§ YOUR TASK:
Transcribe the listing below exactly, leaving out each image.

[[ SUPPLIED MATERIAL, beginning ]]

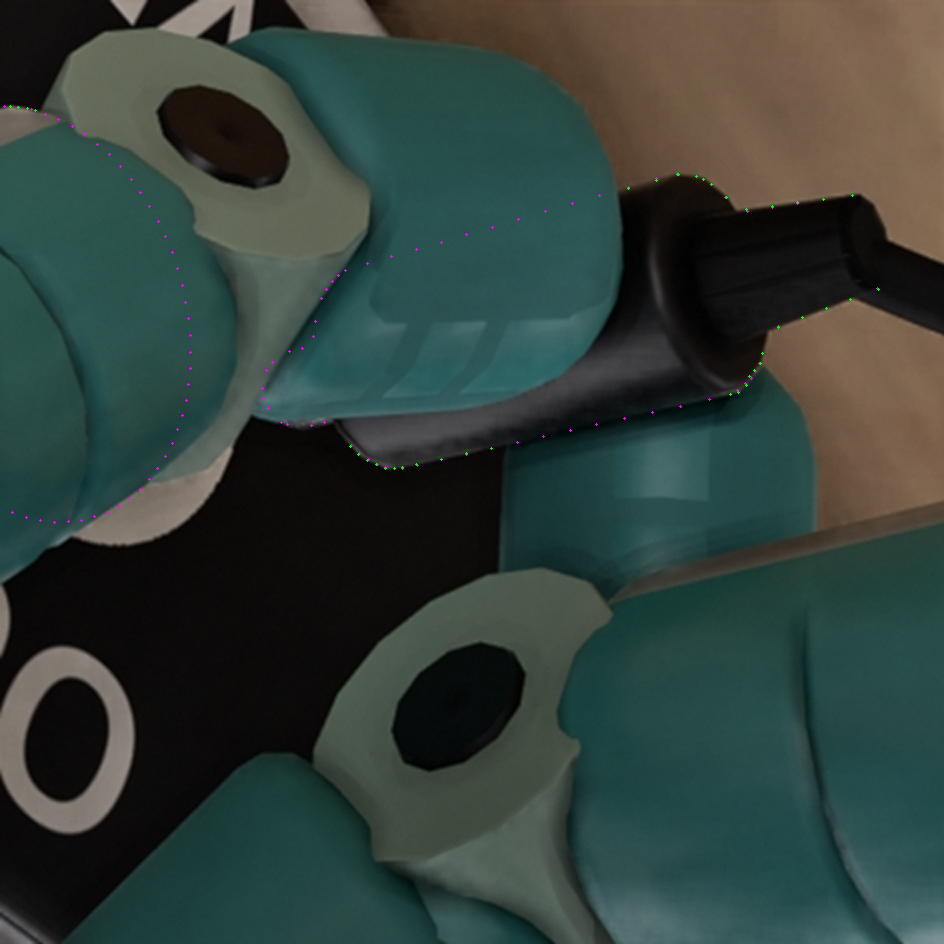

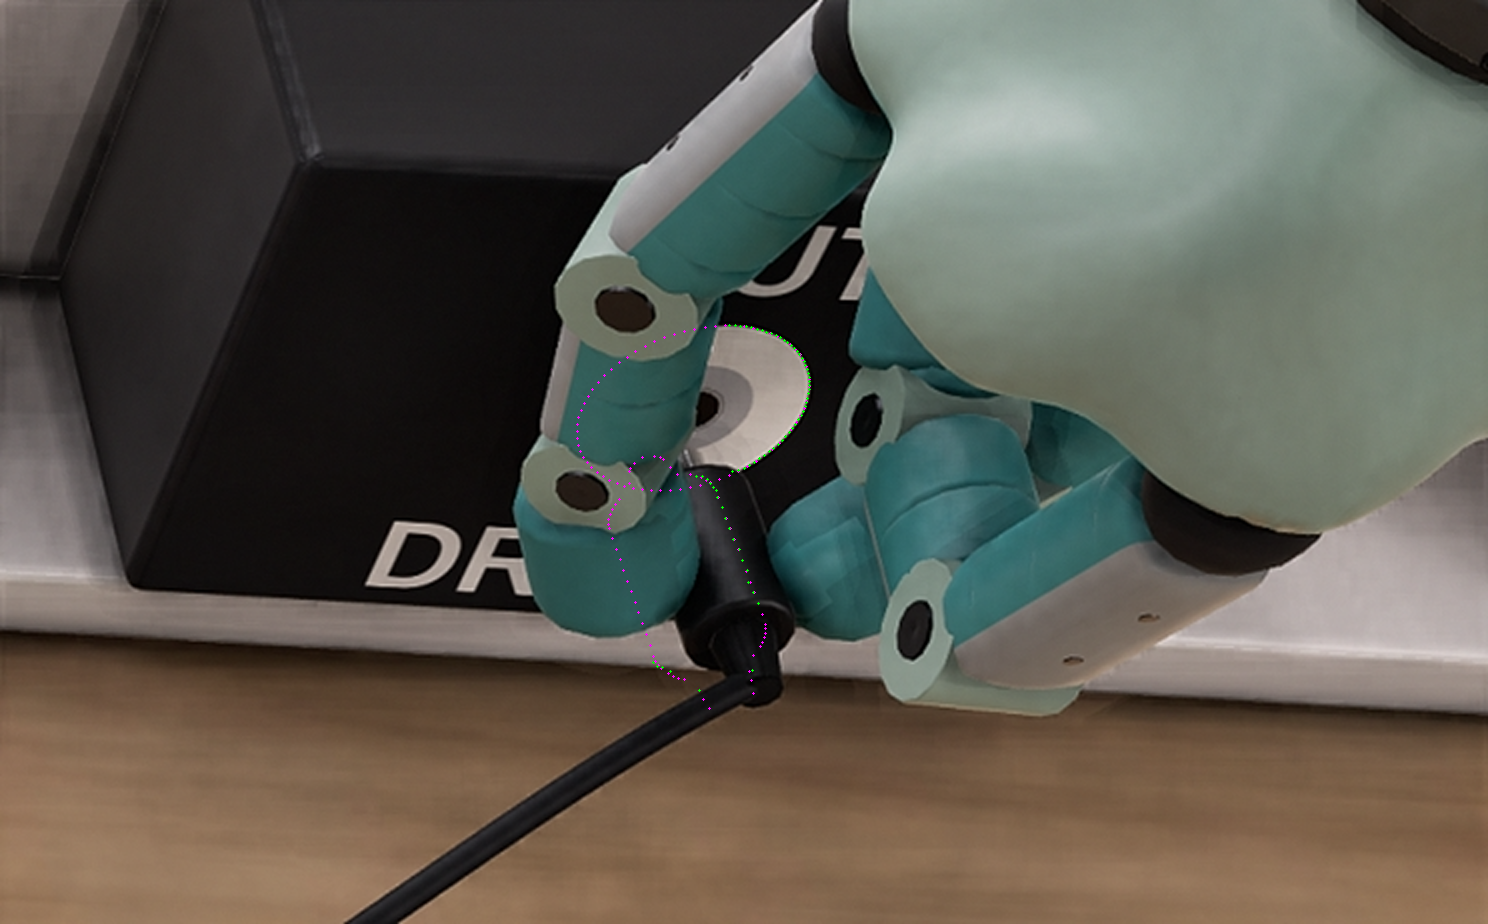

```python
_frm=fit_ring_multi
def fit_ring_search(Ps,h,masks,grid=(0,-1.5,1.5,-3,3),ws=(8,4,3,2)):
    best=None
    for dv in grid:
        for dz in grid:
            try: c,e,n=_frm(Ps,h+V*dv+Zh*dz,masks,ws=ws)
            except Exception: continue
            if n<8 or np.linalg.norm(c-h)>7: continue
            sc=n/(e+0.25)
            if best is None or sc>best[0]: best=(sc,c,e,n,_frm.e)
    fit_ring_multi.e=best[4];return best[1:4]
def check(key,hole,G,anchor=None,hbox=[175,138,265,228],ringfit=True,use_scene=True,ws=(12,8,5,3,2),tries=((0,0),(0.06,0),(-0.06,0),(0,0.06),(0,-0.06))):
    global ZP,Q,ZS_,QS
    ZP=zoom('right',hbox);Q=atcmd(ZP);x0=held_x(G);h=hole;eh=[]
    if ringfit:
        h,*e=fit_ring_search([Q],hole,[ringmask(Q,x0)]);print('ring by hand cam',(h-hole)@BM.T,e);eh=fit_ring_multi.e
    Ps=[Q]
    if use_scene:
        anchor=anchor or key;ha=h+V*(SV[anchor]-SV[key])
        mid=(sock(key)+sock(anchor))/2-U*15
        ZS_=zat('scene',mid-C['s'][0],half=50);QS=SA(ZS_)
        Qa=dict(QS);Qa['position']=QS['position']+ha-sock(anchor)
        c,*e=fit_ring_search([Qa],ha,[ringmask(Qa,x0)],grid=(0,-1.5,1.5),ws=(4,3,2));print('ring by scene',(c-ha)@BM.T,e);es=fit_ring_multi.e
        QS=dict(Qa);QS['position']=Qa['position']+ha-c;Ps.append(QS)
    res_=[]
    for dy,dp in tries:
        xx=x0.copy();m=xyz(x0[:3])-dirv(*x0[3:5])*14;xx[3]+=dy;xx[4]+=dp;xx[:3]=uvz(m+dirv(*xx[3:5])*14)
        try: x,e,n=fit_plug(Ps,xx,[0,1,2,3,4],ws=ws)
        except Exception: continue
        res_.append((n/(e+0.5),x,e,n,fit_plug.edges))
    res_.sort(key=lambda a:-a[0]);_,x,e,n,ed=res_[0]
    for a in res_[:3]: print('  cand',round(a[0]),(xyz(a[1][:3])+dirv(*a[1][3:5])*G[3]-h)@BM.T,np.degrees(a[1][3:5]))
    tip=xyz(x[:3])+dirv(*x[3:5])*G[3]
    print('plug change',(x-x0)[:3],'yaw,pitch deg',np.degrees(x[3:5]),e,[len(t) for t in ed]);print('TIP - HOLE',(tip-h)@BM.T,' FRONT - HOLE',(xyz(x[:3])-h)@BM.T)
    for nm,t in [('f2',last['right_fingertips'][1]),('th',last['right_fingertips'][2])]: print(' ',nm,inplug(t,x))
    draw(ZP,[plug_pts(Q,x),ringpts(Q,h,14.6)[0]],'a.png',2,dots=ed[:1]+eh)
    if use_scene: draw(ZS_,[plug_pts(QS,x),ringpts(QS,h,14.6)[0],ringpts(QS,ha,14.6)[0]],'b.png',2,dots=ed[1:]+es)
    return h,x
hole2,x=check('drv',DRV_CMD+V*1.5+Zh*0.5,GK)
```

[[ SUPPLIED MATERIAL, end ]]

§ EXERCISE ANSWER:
```python
_frm=fit_ring_multi
def fit_ring_search(Ps,h,masks,grid=(0,-1.5,1.5,-3,3),ws=(8,4,3,2)):
    best=None
    for dv in grid:
        for dz in grid:
            try: c,e,n=_frm(Ps,h+V*dv+Zh*dz,masks,ws=ws)
            except Exception: continue
            if n<8 or np.linalg.norm(c-h)>7: continue
            sc=n/(e+0.25)
            if best is None or sc>best[0]: best=(sc,c,e,n,_frm.e)
    fit_ring_multi.e=best[4];return best[1:4]
def check(key,hole,G,anchor=None,hbox=[175,138,265,228],ringfit=True,use_scene=True,ws=(12,8,5,3,2),tries=((0,0),(0.06,0),(-0.06,0),(0,0.06),(0,-0.06))):
    global ZP,Q,ZS_,QS
    ZP=zoom('right',hbox);Q=atcmd(ZP);x0=held_x(G);h=hole;eh=[]
    if ringfit:
        h,*e=fit_ring_search([Q],hole,[ringmask(Q,x0)]);print('ring by hand cam',(h-hole)@BM.T,e);eh=fit_ring_multi.e
    Ps=[Q]
    if use_scene:
        anchor=anchor or key;ha=h+V*(SV[anchor]-SV[key])
        mid=(sock(key)+sock(anchor))/2-U*15
        ZS_=zat('scene',mid-C['s'][0],half=50);QS=SA(ZS_)
        Qa=dict(QS);Qa['position']=QS['position']+ha-sock(anchor)
        c,*e=fit_ring_search([Qa],ha,[ringmask(Qa,x0)],grid=(0,-1.5,1.5),ws=(4,3,2));print('ring by scene',(c-ha)@BM.T,e);es=fit_ring_multi.e
        QS=dict(Qa);QS['position']=Qa['position']+ha-c;Ps.append(QS)
    res_=[]
    for dy,dp in tries:
        xx=x0.copy();m=xyz(x0[:3])-dirv(*x0[3:5])*14;xx[3]+=dy;xx[4]+=dp;xx[:3]=uvz(m+dirv(*xx[3:5])*14)
        try: x,e,n=fit_plug(Ps,xx,[0,1,2,3,4],ws=ws)
        except Exception: continue
        res_.append((n/(e+0.5),x,e,n,fit_plug.edges))
    res_.sort(key=lambda a:-a[0]);_,x,e,n,ed=res_[0]
    for a in res_[:3]: print('  cand',round(a[0]),(xyz(a[1][:3])+dirv(*a[1][3:5])*G[3]-h)@BM.T,np.degrees(a[1][3:5]))
    tip=xyz(x[:3])+dirv(*x[3:5])*G[3]
    print('plug change',(x-x0)[:3],'yaw,pitch deg',np.degrees(x[3:5]),e,[len(t) for t in ed]);print('TIP - HOLE',(tip-h)@BM.T,' FRONT - HOLE',(xyz(x[:3])-h)@BM.T)
    for nm,t in [('f2',last['right_fingertips'][1]),('th',last['right_fingertips'][2])]: print(' ',nm,inplug(t,x))
    draw(ZP,[plug_pts(Q,x),ringpts(Q,h,14.6)[0]],'a.png',2,dots=ed[:1]+eh)
    if use_scene: draw(ZS_,[plug_pts(QS,x),ringpts(QS,h,14.6)[0],ringpts(QS,ha,14.6)[0]],'b.png',2,dots=ed[1:]+es)
    return h,x
hole2,x=check('drv',DRV_CMD+V*1.5+Zh*0.5,GK)
```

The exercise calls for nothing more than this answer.